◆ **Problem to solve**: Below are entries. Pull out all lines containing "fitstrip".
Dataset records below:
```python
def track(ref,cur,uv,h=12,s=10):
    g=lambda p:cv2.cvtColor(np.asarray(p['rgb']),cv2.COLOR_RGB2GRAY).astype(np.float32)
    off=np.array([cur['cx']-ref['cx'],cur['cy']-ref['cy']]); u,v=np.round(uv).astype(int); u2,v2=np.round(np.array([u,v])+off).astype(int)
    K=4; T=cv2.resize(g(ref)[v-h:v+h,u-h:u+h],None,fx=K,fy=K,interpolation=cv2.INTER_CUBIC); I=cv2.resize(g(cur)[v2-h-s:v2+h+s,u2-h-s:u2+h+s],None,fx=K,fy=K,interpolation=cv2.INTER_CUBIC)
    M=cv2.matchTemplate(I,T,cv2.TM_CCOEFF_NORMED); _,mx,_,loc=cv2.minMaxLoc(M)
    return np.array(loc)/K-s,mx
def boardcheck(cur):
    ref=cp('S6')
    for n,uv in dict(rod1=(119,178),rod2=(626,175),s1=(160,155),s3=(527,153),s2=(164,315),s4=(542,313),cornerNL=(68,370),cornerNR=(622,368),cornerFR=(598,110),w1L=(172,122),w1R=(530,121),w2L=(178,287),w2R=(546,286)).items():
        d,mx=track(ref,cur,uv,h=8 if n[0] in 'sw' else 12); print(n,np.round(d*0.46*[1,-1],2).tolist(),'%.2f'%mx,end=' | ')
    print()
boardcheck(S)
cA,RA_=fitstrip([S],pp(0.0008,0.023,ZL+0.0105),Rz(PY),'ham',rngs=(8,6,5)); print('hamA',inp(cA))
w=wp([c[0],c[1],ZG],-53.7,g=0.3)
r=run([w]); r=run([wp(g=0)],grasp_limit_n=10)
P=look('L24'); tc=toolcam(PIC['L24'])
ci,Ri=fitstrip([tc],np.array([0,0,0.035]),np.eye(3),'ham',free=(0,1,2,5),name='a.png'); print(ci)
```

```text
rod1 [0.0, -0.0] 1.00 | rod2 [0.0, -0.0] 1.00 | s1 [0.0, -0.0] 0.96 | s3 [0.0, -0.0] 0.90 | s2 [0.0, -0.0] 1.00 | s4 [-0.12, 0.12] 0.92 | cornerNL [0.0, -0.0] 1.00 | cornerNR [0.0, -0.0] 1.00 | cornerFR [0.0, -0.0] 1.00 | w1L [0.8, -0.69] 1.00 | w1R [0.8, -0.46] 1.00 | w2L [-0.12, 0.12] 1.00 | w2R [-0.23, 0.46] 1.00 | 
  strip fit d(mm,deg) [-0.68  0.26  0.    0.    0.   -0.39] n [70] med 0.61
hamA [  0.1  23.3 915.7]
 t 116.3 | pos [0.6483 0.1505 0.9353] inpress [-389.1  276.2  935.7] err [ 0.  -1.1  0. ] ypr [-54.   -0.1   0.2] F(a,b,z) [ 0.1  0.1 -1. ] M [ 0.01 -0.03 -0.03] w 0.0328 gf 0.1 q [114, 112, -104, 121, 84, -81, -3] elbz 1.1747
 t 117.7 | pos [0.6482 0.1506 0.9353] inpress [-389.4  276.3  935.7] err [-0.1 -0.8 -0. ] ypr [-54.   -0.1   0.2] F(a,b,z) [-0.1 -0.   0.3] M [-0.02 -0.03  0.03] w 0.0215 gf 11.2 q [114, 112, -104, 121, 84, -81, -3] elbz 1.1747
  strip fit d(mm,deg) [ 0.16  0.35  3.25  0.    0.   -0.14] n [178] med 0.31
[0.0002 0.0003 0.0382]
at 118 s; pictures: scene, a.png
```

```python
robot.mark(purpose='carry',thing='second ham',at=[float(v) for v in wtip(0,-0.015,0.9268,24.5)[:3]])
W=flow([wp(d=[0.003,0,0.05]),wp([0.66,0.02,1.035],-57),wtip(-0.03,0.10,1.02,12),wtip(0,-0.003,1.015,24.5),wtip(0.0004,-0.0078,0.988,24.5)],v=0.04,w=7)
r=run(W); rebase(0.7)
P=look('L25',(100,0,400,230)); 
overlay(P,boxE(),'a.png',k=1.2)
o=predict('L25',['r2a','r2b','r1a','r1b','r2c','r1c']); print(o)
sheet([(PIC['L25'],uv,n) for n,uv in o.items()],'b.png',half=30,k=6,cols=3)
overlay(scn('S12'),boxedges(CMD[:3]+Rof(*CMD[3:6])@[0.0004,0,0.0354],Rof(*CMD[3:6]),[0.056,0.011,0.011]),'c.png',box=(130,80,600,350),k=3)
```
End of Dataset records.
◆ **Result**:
cA,RA_=fitstrip([S],pp(0.0008,0.023,ZL+0.0105),Rz(PY),'ham',rngs=(8,6,5)); print('hamA',inp(cA))
ci,Ri=fitstrip([tc],np.array([0,0,0.035]),np.eye(3),'ham',free=(0,1,2,5),name='a.png'); print(ci)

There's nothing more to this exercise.